What role can businesses and entrepreneurs take in helping us achieve gender equality?

As a start, it is critical for the business community to fully embrace the current understanding of work as defined by the International Labour Organisation (ILO) and enshrined in its conventions, which include unpaid work as central to social and economic reproduction. Companies must also do their part to close the gender pay gap, not by merely meeting requirements of pay equity, but by adopting a comprehensive approach, addressing and combating all forms of workplace discrimination and violence, including sexual harassment, and prioritizing the physical and mental health of employees in all their diversity, with specific provisions for addressing innately imbalanced care burdens.
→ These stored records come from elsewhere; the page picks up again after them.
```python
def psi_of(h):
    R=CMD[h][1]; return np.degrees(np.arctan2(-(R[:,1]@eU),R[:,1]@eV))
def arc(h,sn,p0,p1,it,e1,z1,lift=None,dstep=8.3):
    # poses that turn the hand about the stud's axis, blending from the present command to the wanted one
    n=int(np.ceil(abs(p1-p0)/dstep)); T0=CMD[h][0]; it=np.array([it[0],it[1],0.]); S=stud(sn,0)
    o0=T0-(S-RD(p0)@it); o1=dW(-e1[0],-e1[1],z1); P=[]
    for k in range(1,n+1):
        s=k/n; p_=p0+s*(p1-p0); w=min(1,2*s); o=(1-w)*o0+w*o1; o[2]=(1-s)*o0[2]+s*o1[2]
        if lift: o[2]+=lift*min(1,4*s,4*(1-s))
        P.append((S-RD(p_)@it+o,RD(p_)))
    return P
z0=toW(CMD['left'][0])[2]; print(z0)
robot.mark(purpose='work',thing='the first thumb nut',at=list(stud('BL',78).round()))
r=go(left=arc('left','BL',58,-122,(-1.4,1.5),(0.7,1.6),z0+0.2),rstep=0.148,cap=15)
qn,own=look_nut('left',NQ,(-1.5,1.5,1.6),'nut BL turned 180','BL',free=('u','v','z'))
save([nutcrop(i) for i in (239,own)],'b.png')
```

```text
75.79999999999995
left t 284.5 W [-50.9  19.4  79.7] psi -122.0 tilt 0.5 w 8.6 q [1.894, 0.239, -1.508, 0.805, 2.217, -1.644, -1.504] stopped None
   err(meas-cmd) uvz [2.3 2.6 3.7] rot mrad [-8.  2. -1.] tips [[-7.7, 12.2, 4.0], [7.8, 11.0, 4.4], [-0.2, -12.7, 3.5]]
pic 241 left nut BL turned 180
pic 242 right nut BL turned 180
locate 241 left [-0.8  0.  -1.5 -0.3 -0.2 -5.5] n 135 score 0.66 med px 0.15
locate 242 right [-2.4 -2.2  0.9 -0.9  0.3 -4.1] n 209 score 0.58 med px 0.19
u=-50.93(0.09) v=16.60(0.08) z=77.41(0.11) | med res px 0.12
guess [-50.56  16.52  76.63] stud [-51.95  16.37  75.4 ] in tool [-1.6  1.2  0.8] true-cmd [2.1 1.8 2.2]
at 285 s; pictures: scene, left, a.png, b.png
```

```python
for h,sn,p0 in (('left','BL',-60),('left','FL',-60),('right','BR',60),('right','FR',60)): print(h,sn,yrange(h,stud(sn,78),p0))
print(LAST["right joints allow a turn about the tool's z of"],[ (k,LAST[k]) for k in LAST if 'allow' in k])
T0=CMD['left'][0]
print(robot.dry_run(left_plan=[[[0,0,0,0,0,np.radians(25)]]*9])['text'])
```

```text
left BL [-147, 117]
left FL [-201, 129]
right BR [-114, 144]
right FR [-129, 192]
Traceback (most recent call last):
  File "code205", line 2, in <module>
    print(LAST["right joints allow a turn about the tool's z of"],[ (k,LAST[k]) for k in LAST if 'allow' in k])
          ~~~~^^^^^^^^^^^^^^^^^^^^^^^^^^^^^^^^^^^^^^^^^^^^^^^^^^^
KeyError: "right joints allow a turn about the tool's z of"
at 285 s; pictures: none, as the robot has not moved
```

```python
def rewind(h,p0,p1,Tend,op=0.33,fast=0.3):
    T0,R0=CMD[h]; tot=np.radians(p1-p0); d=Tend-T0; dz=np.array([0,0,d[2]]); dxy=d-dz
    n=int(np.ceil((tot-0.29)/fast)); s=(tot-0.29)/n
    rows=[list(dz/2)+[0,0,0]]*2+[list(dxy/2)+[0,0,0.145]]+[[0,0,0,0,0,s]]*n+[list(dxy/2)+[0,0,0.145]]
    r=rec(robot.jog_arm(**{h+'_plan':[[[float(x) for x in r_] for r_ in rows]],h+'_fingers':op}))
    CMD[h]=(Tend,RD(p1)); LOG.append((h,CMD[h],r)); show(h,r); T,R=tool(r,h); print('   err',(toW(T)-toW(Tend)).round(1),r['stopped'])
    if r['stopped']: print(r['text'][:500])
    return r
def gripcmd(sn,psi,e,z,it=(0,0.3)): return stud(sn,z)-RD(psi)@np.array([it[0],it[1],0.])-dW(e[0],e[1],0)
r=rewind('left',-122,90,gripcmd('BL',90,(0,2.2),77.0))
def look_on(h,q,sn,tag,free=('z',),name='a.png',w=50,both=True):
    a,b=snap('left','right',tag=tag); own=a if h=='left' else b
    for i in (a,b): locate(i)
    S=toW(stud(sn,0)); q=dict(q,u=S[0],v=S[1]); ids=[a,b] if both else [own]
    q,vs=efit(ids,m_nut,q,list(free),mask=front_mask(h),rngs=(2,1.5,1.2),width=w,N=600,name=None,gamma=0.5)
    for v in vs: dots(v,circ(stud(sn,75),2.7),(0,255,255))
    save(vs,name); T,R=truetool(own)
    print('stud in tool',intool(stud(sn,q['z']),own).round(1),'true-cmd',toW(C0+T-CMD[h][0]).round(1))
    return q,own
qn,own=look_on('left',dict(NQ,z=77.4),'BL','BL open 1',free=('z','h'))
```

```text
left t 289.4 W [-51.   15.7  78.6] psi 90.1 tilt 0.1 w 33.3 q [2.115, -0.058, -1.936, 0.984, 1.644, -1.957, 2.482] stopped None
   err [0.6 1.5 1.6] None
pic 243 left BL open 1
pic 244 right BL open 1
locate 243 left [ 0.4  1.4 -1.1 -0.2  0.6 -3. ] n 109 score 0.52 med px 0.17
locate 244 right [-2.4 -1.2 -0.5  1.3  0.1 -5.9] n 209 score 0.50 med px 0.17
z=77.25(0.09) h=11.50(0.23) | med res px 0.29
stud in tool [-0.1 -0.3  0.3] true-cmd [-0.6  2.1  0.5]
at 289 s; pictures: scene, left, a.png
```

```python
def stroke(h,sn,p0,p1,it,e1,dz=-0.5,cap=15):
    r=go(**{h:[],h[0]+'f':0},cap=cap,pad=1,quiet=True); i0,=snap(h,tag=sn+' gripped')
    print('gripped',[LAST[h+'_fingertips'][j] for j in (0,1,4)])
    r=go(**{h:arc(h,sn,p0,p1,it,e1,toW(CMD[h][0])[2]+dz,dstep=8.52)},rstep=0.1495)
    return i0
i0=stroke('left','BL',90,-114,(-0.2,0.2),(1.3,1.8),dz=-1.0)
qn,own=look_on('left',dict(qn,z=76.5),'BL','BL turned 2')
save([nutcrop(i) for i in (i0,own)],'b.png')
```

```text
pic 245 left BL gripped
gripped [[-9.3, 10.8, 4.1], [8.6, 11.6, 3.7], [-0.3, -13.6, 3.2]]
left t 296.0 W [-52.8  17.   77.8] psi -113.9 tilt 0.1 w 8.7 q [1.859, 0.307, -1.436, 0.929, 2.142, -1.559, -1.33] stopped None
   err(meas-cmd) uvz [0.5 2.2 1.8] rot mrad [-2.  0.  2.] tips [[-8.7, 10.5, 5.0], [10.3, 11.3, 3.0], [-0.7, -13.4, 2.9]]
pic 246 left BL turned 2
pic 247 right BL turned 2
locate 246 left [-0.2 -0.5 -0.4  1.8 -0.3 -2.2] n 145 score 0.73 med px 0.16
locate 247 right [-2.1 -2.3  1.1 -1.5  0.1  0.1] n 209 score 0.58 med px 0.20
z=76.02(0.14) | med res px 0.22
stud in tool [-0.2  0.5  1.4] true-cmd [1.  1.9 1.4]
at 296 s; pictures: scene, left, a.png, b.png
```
Businesses can also do their part by improving the quality and accessibility of wage data, promoting policies that eliminate gender stereotyping and discrimination along other axes of power in the world of work, redesigning and enacting family responsive services, such as shared parental leave schemes and increased flexible working arrangements that build enabling working environments for women and people of all genders, adopting measures that properly value and/or reduce and redistribute women’s unpaid care work, and promoting women’s equal participation across all sectors of the workforce. 

While some bold moves have been made in recent years (for example, pay equity legislation and policy and on ending violence against women and girls), progress is still too sluggish. For example, the World Economic Forum estimates that it will still take more than 250 years until women and men receive equal pay! Clearly much bolder and effective and most importantly, collective action is required to redress this, including from the private sector. It is only collective impatience for change and collective action that will bring about a more just future for women in the workforce.